Israeli minister announces reconstruction of settlement in occupied West Bank
"We are correcting the mistake of the expulsion," said the finance minister, who was accompanying a group of families preparing to settle on the ruins of this settlement in the north of the occupied Palestinian territory. "We already knew at the time that, even if the expulsion unfortunately had to take place, one day we would return to all the places from which we had been expelled. That goes for Gaza, and it's even more true here," Smotrich said.
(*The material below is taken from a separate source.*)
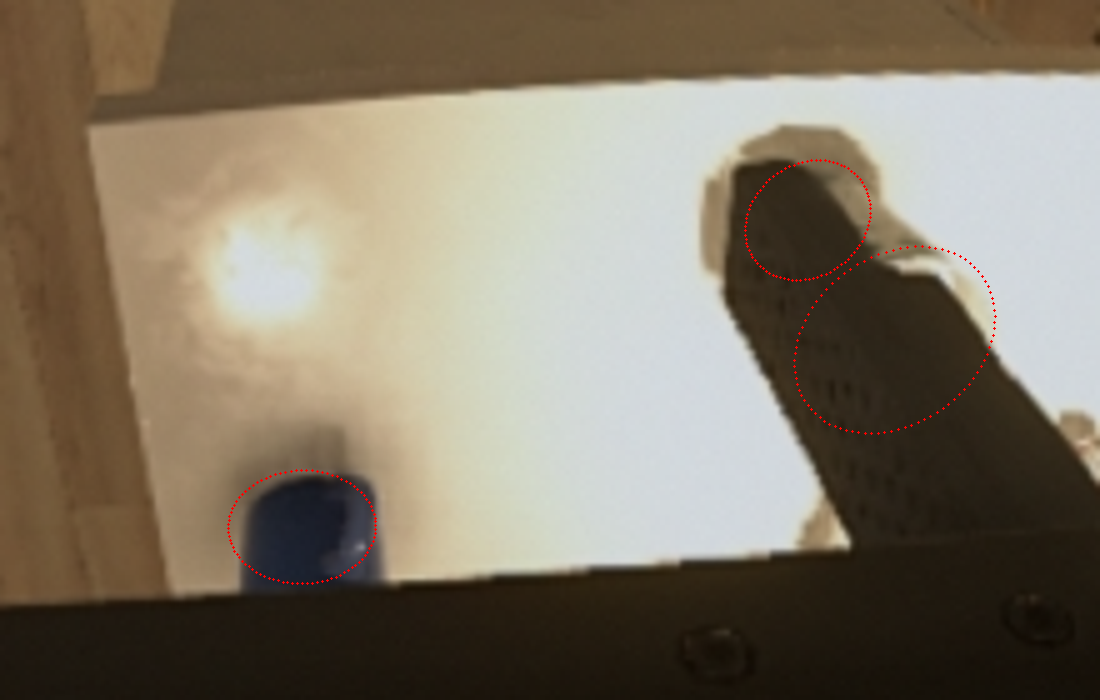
The Israeli government decided last May on the "development" of 22 new settlements in the occupied West Bank, including Sa-Nur, a decision proposed by Smotrich, head of the far-right "Religious Zionism" party. "We are leading a revolution of settlement and security in Judea-Samaria [Israel's term for the West Bank] like there hasn't been in decades," Smotrich said in a statement. Two of the 22 announced settlements, Homesh and Sa-Nur, are particularly symbolic: located in the north of the West Bank, they are actually reestablishments because they were evacuated in 2005 as part of the unilateral Israeli withdrawal from the Gaza Strip decided by then Prime Minister Ariel Sharon.
The settlement of the West Bank has continued under every Israeli government, both left and right, since the capture of the territory during the 1967 Arab-Israeli war and has notably intensified under the current administration, especially since the start of the war triggered on Oct. 7, 2023, by the unprecedented Hamas attack on Israel.